The letter said documents in cases found to be unsubstantiated, unfounded or exonerated could not be shared because it would violate cops’ personal privacy.

“The Suffolk Police Department cannot withhold disciplinary records to which the public is legally entitled after the repeal of 50-a. We should know when and why the Suffolk Police Department refused to impose discipline,” Hodgson said. “Police transparency is now codified into law, and police departments can no longer argue that they must be trusted to police themselves, immune from public scrutiny.”

The Suffolk County attorney denied an appeal from the NYCLU, which continued discussions about the records with police through March. But the SCPD has not released the requested documents or explained the heavy redaction of records it released, according to the court papers, prompting the lawsuit. 

A Nassau County Police Department patch.

A Nassau County Police Department patch. Credit: Barry Sloan

The New York Civil Liberties Union filed a similar lawsuit against Nassau County in October. The lawsuit hoped to force the department to provide all of its records detailing police misconduct complaints dating back to 2000 in response to a public records request the NYCLU made more than a year earlier. 

Nassau police denied the request for all records of police misconduct complaints prior to June 2020, when the State Legislature repealed 50-a.

A court instructed police to turn over misconduct records that had been fully withheld by Nassau — and to consider possible redactions to address specific privacy concerns — but it also agreed with Nassau that pre-2020 records were shielded by 50-a.

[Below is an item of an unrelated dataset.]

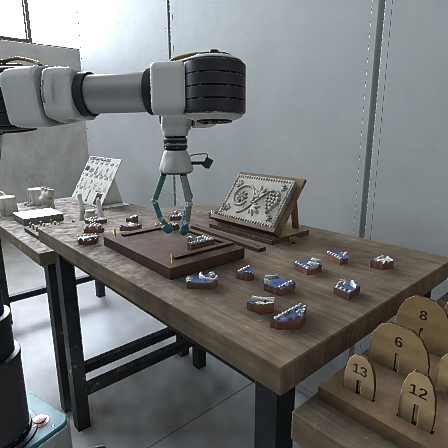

Both sides are appealing portions of that decision, he said.

A Nassau police spokesman did not return a call for comment. 

The litigation is part of a statewide police transparency campaign. The NYCLU and pro bono counsel filed FOIL requests against a dozen departments statewide as well as the New York State Department of Corrections and Community Supervision. The NYCLU said courts statewide have rejected the vast majority of efforts to bar release of the records. 

Newsday also has sued Nassau and Suffolk police with the goal of establishing the public’s right to inspect police disciplinary documents.

Nassau and Suffolk police have rejected or delayed numerous Freedom of Information Law requests submitted by Newsday and others. Records that were provided were blacked out almost to the point of being indecipherable.

A Nassau court upheld the county's denial of Newsday's requests, and Newsday has filed an appeal. Newsday's lawsuit against Suffolk is pending a decision by the Suffolk County Supreme Court.

The departments’ refusals to open the requested records — including for officers who shot and wounded unarmed motorists, applied fatal force to a mentally ill arrestee and were accused of fabricating arrest reports — compelled Newsday to conduct an investigation of the internal affairs systems in both counties.